My plan last month was to present you with a post about the phenomenon that is Black Panther. I was going to give you a thumbnail review — short version: IT IS INCREDIBLE — and then I was going to ask some hard questions about why traditional romance publishing can’t be bothered with compelling stories by black creators about black characters. Then, like I said, things went a little crazy and I wasn’t able to get to you last month.
As March went by, I thought I’d have to write a new post. I thought the post I had in mind would certainly be outdated by April.
And I’m wrong. As it happens, the thrust of my post is even more relevant today than it would have been last month.
Let’s begin with the good news.
Black Panther is incredible. Created by black people, featuring a predominantly black cast, and set firmly in the Marvel Universe, it presents an easily accessible story. You don’t need to know anything about superheroes to get into it. The sibling relationships speak to people with siblings. The female characters speak to women who don’t need to be rescued, who have to make a place for their identities in a world that’s constantly changing around them, who have relationships that challenge the traditions they might have grown up with. Things get blown up. Sterling K. Brown will make you cry. No film is perfect, but this one is mighty close.

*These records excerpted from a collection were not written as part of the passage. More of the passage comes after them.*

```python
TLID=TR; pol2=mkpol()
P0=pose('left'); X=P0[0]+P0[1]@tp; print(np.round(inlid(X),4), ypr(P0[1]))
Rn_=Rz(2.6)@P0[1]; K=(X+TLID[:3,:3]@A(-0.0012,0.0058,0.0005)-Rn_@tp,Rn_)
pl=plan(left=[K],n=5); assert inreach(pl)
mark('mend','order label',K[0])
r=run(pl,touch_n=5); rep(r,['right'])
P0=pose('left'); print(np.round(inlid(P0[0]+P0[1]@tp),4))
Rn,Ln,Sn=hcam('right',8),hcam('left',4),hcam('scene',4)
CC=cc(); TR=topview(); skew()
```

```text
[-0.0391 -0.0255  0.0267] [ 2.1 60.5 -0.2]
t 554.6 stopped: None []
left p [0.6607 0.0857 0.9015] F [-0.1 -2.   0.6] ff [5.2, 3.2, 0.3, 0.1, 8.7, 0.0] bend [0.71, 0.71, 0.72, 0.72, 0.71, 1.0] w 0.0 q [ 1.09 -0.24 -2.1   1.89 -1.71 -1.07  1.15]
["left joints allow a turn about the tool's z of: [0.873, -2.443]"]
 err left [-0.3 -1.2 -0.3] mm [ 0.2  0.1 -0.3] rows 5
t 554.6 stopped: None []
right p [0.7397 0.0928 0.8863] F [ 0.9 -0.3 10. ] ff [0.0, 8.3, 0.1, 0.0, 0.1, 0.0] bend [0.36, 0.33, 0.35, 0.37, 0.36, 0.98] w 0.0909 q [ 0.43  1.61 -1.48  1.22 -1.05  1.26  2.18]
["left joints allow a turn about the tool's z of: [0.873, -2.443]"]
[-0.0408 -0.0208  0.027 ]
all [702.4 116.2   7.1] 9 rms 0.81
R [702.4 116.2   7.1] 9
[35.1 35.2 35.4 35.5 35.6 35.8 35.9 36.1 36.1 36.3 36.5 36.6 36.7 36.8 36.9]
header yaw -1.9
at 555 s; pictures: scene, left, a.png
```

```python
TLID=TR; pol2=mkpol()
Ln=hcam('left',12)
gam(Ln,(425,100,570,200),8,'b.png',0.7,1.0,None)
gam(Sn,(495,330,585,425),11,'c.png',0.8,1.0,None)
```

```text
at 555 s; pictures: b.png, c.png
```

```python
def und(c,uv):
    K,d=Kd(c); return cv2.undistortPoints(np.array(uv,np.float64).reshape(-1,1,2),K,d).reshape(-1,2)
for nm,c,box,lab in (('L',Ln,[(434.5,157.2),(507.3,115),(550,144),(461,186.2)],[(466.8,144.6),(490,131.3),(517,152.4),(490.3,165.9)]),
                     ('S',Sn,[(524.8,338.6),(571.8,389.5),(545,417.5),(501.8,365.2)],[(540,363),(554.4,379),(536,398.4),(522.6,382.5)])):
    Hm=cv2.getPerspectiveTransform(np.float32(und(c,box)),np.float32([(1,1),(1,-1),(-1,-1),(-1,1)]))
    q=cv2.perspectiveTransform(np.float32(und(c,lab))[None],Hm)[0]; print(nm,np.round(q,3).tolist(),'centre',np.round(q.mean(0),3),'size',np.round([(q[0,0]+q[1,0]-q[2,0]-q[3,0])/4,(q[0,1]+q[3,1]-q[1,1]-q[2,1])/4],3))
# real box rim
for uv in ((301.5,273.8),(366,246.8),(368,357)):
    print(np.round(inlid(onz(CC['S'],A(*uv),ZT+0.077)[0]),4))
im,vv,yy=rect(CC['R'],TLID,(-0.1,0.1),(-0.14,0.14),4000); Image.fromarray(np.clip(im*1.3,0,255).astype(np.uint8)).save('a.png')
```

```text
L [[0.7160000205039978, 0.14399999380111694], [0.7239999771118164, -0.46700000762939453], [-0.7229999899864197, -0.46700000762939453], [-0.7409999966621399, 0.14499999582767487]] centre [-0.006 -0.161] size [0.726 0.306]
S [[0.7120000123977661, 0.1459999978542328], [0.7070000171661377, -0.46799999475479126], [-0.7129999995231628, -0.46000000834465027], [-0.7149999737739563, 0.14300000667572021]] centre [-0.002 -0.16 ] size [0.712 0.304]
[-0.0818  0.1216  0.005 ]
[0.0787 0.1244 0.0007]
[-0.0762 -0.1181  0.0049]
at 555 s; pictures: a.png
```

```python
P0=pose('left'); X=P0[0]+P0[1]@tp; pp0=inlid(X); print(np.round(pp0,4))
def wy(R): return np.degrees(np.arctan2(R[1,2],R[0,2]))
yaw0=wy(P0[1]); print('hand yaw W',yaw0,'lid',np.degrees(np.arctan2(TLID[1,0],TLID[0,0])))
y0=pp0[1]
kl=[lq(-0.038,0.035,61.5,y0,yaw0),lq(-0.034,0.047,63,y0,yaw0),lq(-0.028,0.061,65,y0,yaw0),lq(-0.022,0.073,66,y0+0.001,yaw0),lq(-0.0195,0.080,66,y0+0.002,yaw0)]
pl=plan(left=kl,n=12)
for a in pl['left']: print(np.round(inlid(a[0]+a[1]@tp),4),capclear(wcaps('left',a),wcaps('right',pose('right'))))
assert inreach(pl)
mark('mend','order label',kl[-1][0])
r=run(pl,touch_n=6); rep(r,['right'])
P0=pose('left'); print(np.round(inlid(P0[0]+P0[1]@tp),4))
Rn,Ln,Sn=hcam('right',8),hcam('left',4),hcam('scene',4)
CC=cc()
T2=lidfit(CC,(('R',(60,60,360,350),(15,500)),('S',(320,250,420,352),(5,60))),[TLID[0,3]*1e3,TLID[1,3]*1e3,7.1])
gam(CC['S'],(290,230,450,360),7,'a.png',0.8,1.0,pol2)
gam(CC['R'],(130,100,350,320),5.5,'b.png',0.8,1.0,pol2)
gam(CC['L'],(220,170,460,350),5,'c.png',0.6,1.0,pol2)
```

The New York Times captures the importance of Black Panther’s success — and the essence of my joy surrounding it — in this article. Black Panther is a wildly successful story, featuring black characters, set largely in Africa, that is not about ‘black poverty, black pain, or black suffering,’ the ingredients that typically spell box office billions for movies with predominantly black casts. No slavery. No Jim Crow. No drug abuse. The closest we get to rap music is Klaue, one of the film’s two white characters. I haven’t even said anything about natural hair. Or representation for darker-skinned black women in these powerful, beautiful roles.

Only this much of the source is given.